Abstract

This purpose of this study is to find the influence of various firm level characteristics such as, leverage, participation of equity and insider ownership on the profitability of the Pakistani and Indian listed corporations in the two major stock exchanges Karachi and Bombay stock exchanges in each country respectively and then comparison of the finding between two countries. Employing the cross-sectional data methodology, i examine the leverage, participation of equity, profitability and insider ownership of 84 companies in Pakistan and 75 companies in India from KSE 100 index and BSE 100 index respectively for the time period of 2000 - 2010 inclusive both year. Different conditional theories of capital structure are reviewed (the trade-off theory, pecking order theory, agency theory, and theory of free cash flow) in order to formulate testable propositions concerning the determinants of firms performance.
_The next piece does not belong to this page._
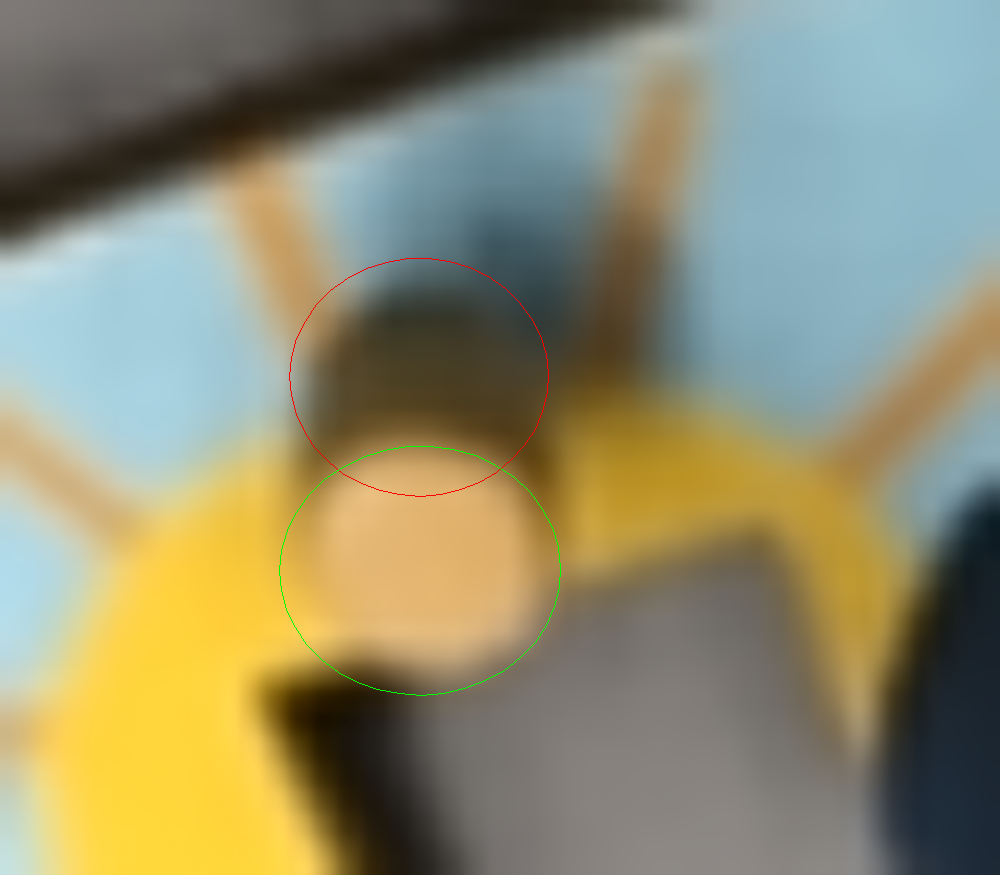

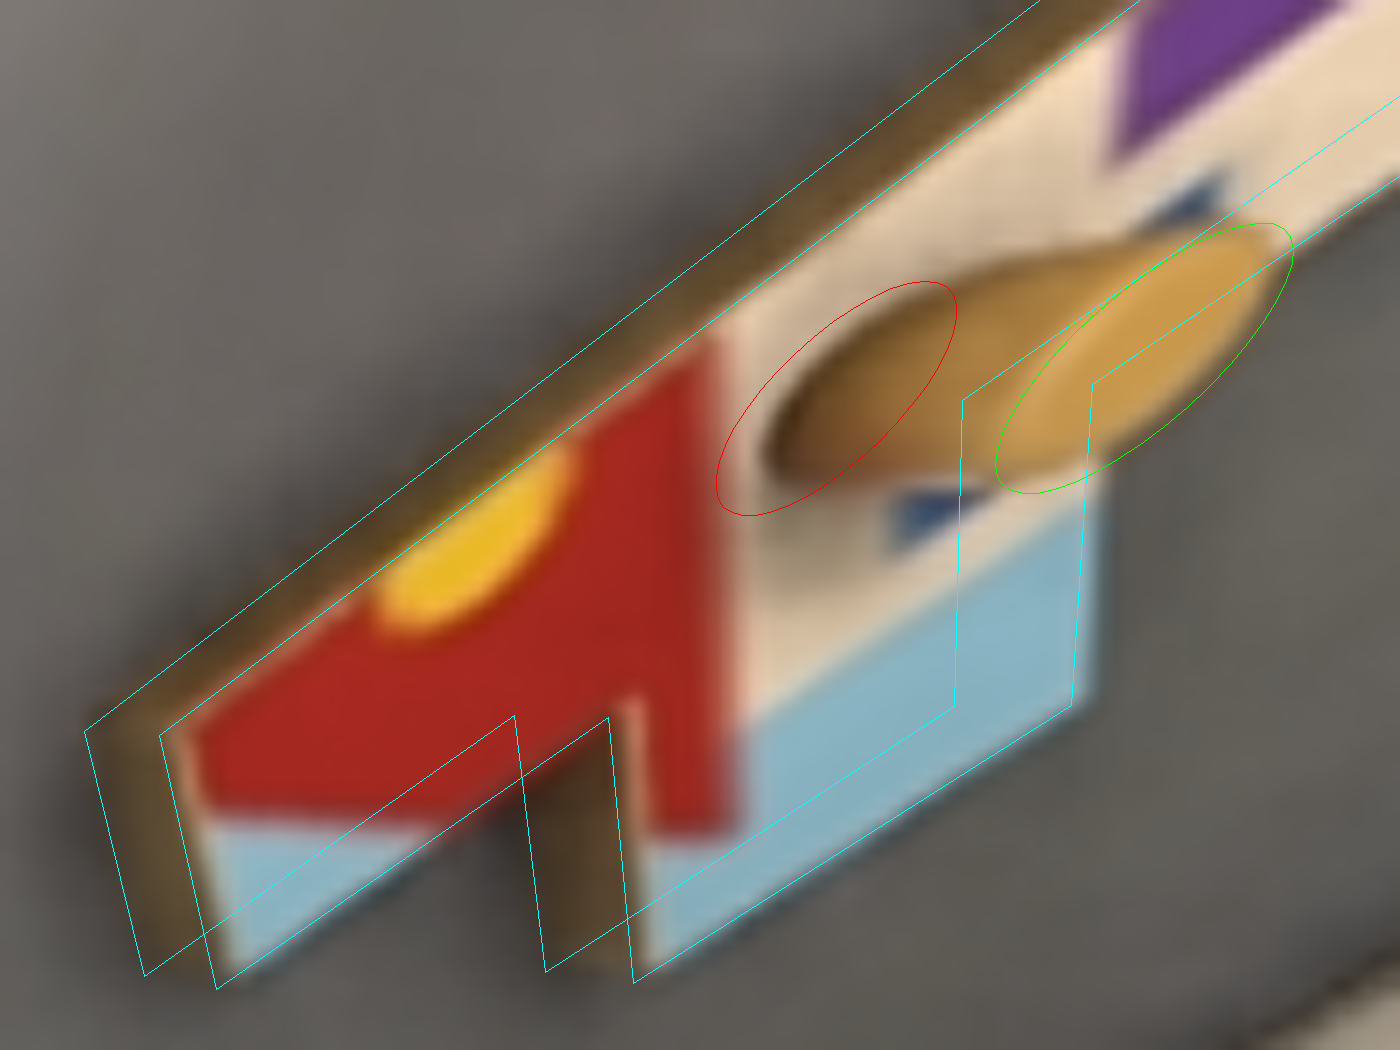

Four variables multiple regression models are used to estimate the effect of firm level attributes on profitability. The results obtained from three different regression models show that profitability and long term leverage are negatively correlated in both KSE and BSE corporations. Moreover I find that insider ownership is positively related to profitability and it is significant in the KSE and it is insignificant in BSE listed corporations. Furthermore participation of equity is positively related in to profitability of both KSE and BSE listed corporations which are showing significant impact with Karachi stock exchange listed companies that are significance at the 1% significance level and in Bombay stock exchange it is insignificant. This study suggests that companies should implement effective and efficient capital structure policy which improves the performance and profitability. Practical implications - This study has laid some groundwork to explore the determinants of firm's performance of Pakistani and Indian firms upon which a more detailed evaluation could be based. Furthermore, empirical findings should help corporate managers to make optimal capital structure decisions that will enhance the firm value and shareholders wealth.